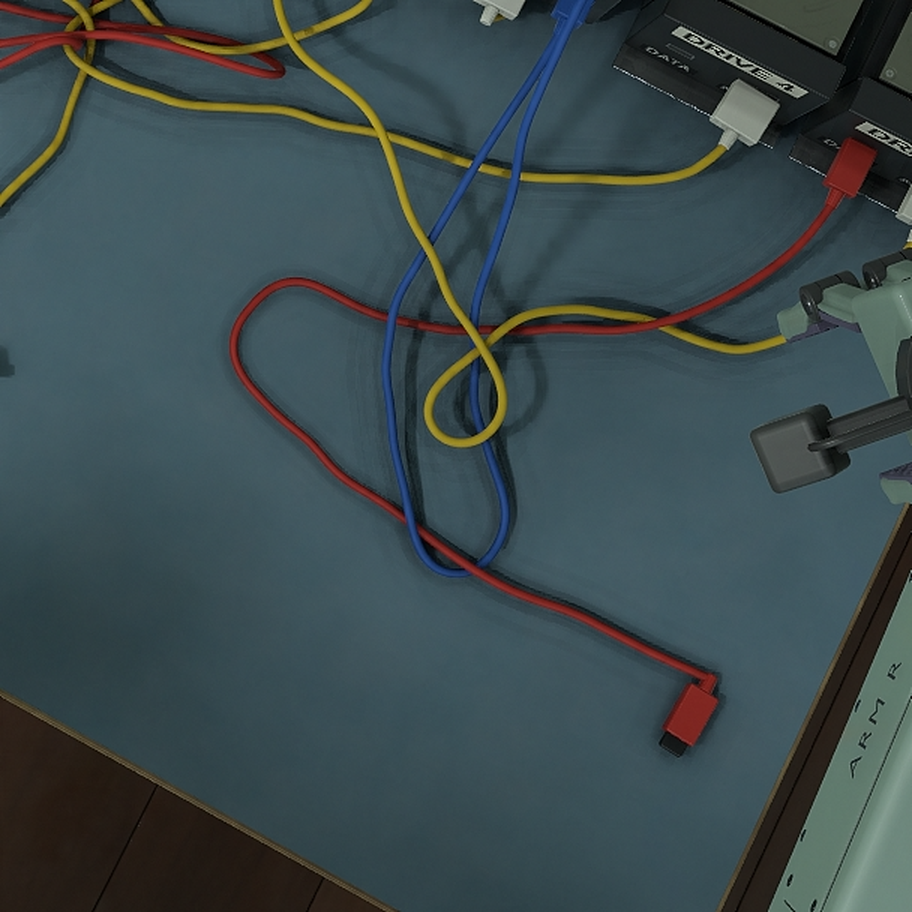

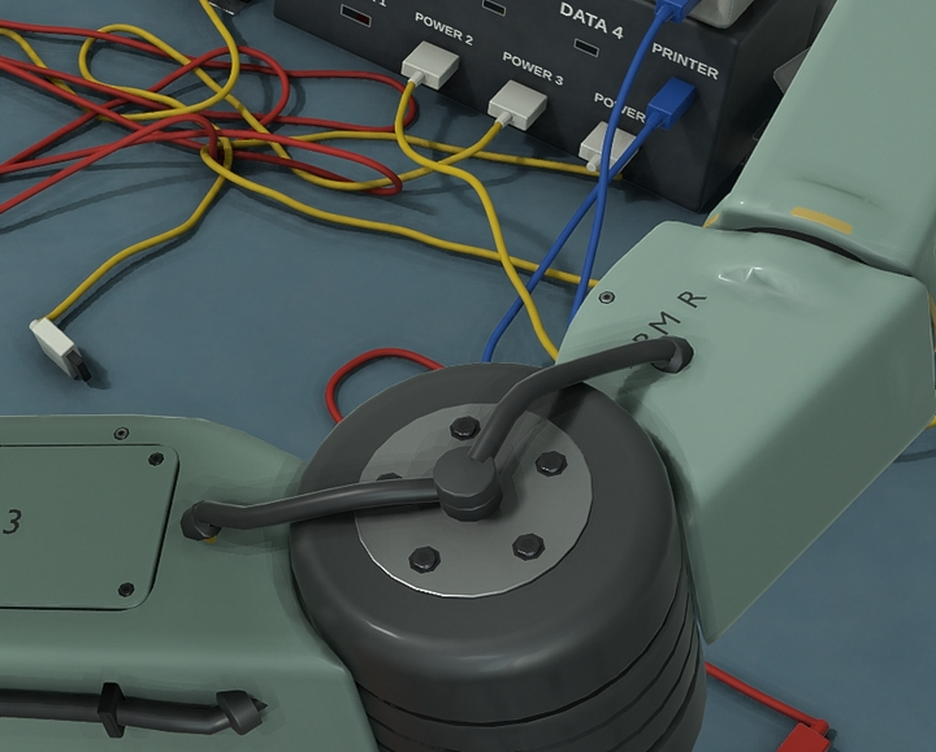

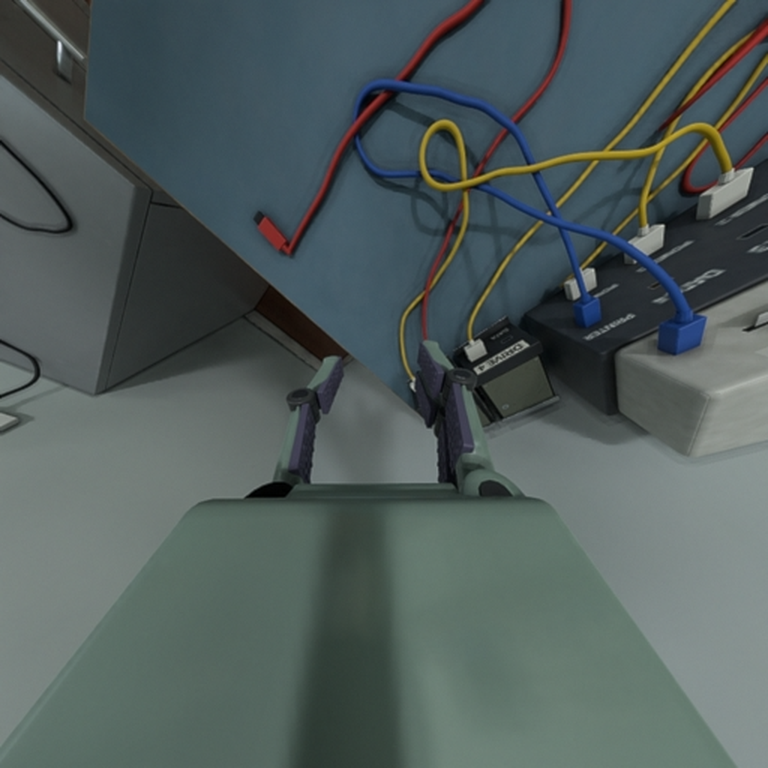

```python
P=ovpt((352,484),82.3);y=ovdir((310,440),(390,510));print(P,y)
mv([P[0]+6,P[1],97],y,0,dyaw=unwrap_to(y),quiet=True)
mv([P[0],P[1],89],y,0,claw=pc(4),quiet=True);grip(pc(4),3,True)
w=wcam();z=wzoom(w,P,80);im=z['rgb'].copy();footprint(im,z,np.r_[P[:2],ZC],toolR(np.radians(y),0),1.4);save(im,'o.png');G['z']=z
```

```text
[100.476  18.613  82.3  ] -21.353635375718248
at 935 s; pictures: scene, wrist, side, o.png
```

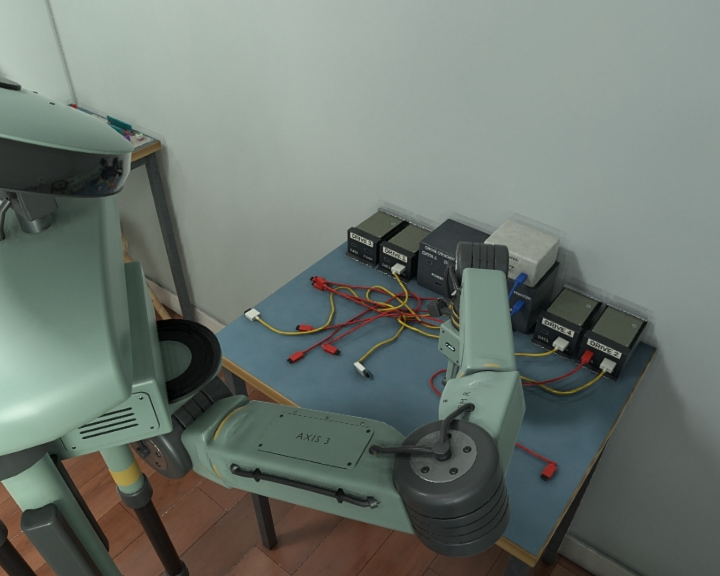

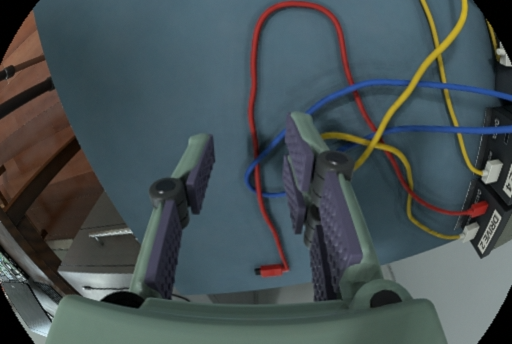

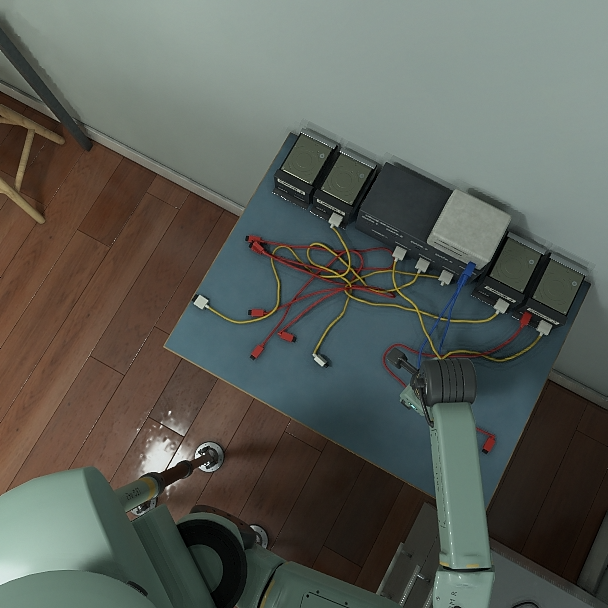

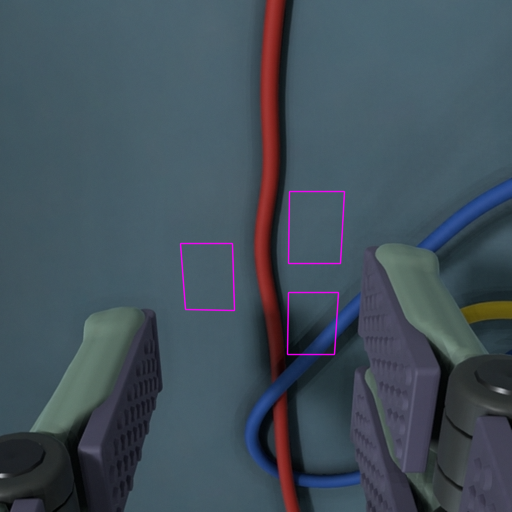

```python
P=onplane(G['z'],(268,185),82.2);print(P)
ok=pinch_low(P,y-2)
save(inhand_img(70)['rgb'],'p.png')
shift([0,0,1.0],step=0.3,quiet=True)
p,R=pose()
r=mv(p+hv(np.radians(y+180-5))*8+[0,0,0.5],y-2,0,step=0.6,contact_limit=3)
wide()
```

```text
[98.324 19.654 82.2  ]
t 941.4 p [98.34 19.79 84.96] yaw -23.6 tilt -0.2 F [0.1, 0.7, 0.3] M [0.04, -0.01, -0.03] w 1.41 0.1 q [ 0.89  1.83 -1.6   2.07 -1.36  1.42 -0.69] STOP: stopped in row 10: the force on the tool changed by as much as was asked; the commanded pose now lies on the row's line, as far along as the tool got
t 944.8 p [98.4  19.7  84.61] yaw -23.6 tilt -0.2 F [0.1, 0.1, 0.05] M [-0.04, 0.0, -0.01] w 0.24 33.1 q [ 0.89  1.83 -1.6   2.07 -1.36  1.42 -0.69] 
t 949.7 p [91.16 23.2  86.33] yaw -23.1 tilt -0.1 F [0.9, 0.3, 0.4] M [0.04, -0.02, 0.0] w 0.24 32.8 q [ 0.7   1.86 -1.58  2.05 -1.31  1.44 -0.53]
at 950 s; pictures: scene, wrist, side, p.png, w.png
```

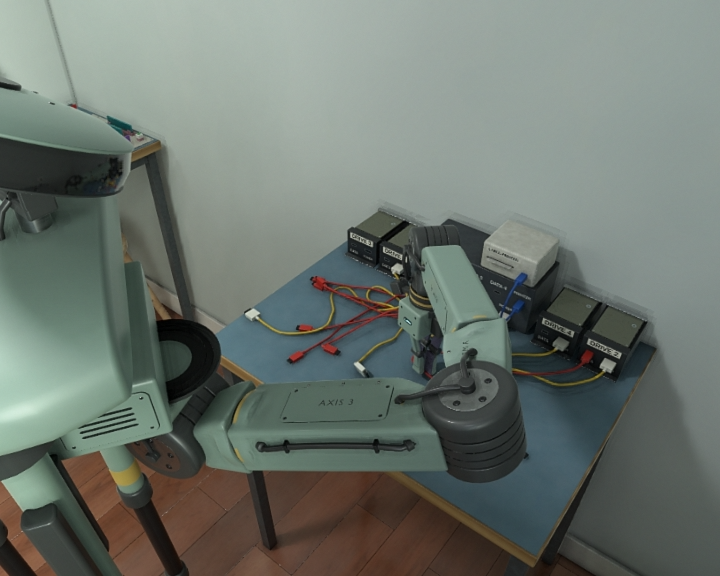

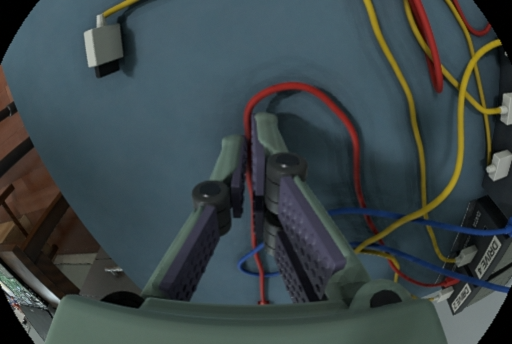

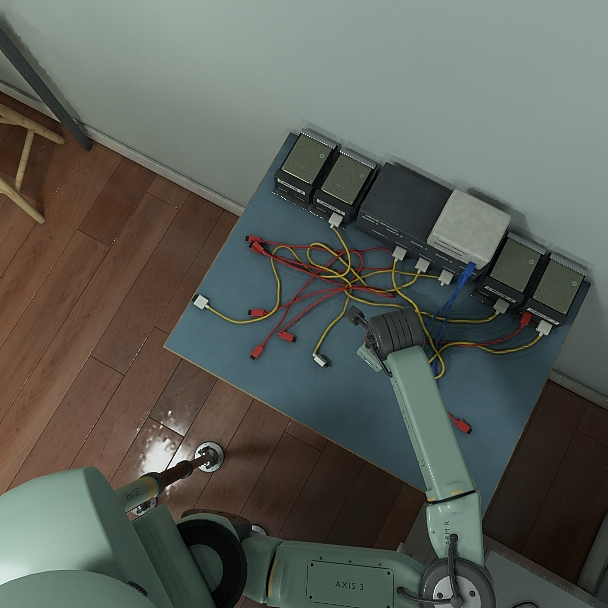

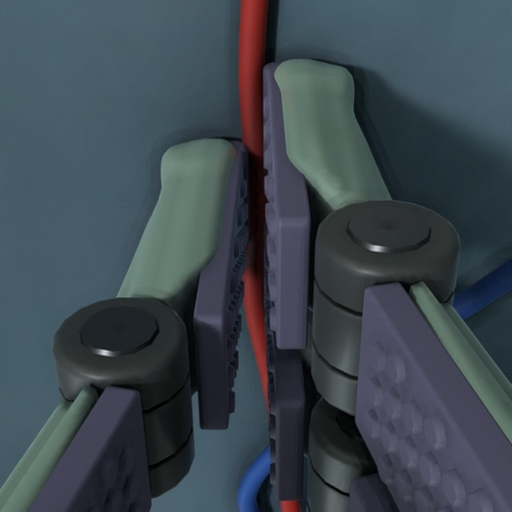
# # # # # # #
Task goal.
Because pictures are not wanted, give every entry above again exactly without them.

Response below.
```python
P=ovpt((352,484),82.3);y=ovdir((310,440),(390,510));print(P,y)
mv([P[0]+6,P[1],97],y,0,dyaw=unwrap_to(y),quiet=True)
mv([P[0],P[1],89],y,0,claw=pc(4),quiet=True);grip(pc(4),3,True)
w=wcam();z=wzoom(w,P,80);im=z['rgb'].copy();footprint(im,z,np.r_[P[:2],ZC],toolR(np.radians(y),0),1.4);save(im,'o.png');G['z']=z
```

```text
[100.476  18.613  82.3  ] -21.353635375718248
at 935 s; pictures: scene, wrist, side, o.png
```





```python
P=onplane(G['z'],(268,185),82.2);print(P)
ok=pinch_low(P,y-2)
save(inhand_img(70)['rgb'],'p.png')
shift([0,0,1.0],step=0.3,quiet=True)
p,R=pose()
r=mv(p+hv(np.radians(y+180-5))*8+[0,0,0.5],y-2,0,step=0.6,contact_limit=3)
wide()
```

```text
[98.324 19.654 82.2  ]
t 941.4 p [98.34 19.79 84.96] yaw -23.6 tilt -0.2 F [0.1, 0.7, 0.3] M [0.04, -0.01, -0.03] w 1.41 0.1 q [ 0.89  1.83 -1.6   2.07 -1.36  1.42 -0.69] STOP: stopped in row 10: the force on the tool changed by as much as was asked; the commanded pose now lies on the row's line, as far along as the tool got
t 944.8 p [98.4  19.7  84.61] yaw -23.6 tilt -0.2 F [0.1, 0.1, 0.05] M [-0.04, 0.0, -0.01] w 0.24 33.1 q [ 0.89  1.83 -1.6   2.07 -1.36  1.42 -0.69] 
t 949.7 p [91.16 23.2  86.33] yaw -23.1 tilt -0.1 F [0.9, 0.3, 0.4] M [0.04, -0.02, 0.0] w 0.24 32.8 q [ 0.7   1.86 -1.58  2.05 -1.31  1.44 -0.53]
at 950 s; pictures: scene, wrist, side, p.png, w.png
```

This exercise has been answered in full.